Alguns dos meus amigos homossexuais não se metem nesta paradas, como a Papacagay porque acham que a sexualidade é uma questão de foro íntimo, e eu até admito a hipótese. O que não pode ser feito e querer impor sua opinião para aqueles que querem mostrar como são e sem se envergonhares de sua orientação sexual. Da mesma forma como eu sou contra uma lei que criminalize ações homofóbicas (pois acha estas leis inúteis e muitas vezes até nocivas), e as condeno pessoalmente e incentivo as pessoas a condenarem, e não há melhor forma de fazê-lo do que ir à paradas gays, com sempre vou, quando posso, mesmo sendo bainha.

Neste fim de texto homenageador de nossa Papacagay, não poderíamos deixar de me referir à  história de Sodoma, que é provavelmente a mais famosa passagem bíblica que trata da homossexualidade, ou pelo menos é considerada como tal. Ela está no livro do Gênesis, capítulo 19, versículos de 1 a 11.

Nela, por que Lot desejaria expor suas filhas ao estupro? Por que Lot se oporia ao interrogatório e abuso de seus visitantes por parte dos habitantes da cidade? Lot era apenas um homem, ou, conforme as Escrituras, um homem de bem. Ele fez o que era certo e da melhor forma possível. Entre todas as pessoas de Sodoma, apenas ele teve a delicadeza de convidar os visitantes para passar a noite em sua casa.

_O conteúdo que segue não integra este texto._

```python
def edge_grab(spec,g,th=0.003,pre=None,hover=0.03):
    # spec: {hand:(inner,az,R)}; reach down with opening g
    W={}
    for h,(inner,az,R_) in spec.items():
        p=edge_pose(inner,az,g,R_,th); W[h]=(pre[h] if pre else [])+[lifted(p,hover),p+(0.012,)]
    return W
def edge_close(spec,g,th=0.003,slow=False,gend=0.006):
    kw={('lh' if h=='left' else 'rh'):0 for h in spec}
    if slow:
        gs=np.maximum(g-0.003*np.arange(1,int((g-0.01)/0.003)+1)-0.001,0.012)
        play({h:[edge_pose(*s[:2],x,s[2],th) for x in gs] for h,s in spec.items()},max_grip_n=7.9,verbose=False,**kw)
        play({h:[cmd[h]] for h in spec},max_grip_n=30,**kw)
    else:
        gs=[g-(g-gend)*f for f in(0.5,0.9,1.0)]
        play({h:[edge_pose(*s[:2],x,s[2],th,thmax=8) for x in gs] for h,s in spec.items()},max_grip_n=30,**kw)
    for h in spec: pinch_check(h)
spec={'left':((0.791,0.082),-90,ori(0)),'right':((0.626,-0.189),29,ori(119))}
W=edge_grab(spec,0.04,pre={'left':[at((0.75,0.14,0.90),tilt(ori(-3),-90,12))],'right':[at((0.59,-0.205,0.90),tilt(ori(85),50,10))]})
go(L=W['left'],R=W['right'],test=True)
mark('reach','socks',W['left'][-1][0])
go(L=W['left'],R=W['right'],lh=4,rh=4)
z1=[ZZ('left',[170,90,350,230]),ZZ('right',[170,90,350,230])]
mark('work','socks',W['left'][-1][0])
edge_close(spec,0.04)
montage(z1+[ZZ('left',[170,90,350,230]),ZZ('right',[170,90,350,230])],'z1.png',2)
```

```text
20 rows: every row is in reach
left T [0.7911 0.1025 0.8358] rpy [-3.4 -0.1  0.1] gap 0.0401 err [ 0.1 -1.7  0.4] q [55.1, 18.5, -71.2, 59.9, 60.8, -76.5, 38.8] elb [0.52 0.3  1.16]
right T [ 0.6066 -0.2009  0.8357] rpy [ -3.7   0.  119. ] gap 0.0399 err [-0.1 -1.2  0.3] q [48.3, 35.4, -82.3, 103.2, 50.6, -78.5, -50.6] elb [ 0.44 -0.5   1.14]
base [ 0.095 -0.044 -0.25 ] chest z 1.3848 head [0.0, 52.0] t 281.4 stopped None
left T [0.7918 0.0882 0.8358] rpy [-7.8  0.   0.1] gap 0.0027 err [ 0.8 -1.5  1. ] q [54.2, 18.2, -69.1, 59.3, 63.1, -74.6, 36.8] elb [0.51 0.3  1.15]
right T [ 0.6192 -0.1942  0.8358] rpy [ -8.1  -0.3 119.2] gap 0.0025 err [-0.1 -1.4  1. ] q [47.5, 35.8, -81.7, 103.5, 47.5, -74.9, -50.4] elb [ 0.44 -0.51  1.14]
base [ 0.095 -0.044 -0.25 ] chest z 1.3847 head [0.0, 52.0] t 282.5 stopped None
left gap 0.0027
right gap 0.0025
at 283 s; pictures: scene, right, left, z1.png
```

Nas regiões desérticas como a de Sodoma, permanecer ao relento exposto ao frio da noite podia ser fatal. Logo, uma regra básica da sociedade de Lot era oferecer hospitalidade aos viajantes. Essa mesma regra faz parte da tradição das culturas semitas e árabes. Esta regra é tão estrita que proibia o ataque até mesmo a inimigos que tivessem recebido oferta de abrigo para passar a noite. Assim, fazendo o que era certo, seguindo as leis de Deus conforme ele a entendia, Lot recusou-se a expor seus convidados ao abuso pelo homens de Sodoma. Fazê-lo significaria violar a lei da sagrada hospitalidade.

Até mesmo Jesus entendia o pecado de Sodoma como o da falta de hospitalidade (Mateus 10:5-15). Outras passagens da Bíblia afirmam a mesma coisa de maneira bastante clara. Há outras referências bíblicas menos diretas a Sodoma: Isaías 1:10-17 e 3:9, Jeremias 23:14 e Sofonias 2:8-11. Os pecados listados nestas citações são a injustiça, a opressão, a parcialidade, o adultério, as mentiras e o encorajamento dos pecadores. Ainda assim, as pessoas continuam a citar a história de Sodoma para condenar aqueles que são gays e lésbicas.

Há uma triste ironia acerca da história de Sodoma quando compreendida à luz de seu próprio contexto histórico. As pessoas atacam homens e mulheres homossexuais porque eles são diferentes, esquisitos, estranhos. Lésbicas e gays não se encaixam em nossa sociedade, fazendo-se com que eles permaneçam estranhos, estrangeiros. São deserdados por suas próprias famílias, separados de seus filhos, despedidos de seus empregos, despejados de imóveis e expulsos de bairros, insultados por personalidades públicas, espancados e assassinados nas ruas. Tudo isto é feito em nome da religião e da suposta moralidade judaico-cristã.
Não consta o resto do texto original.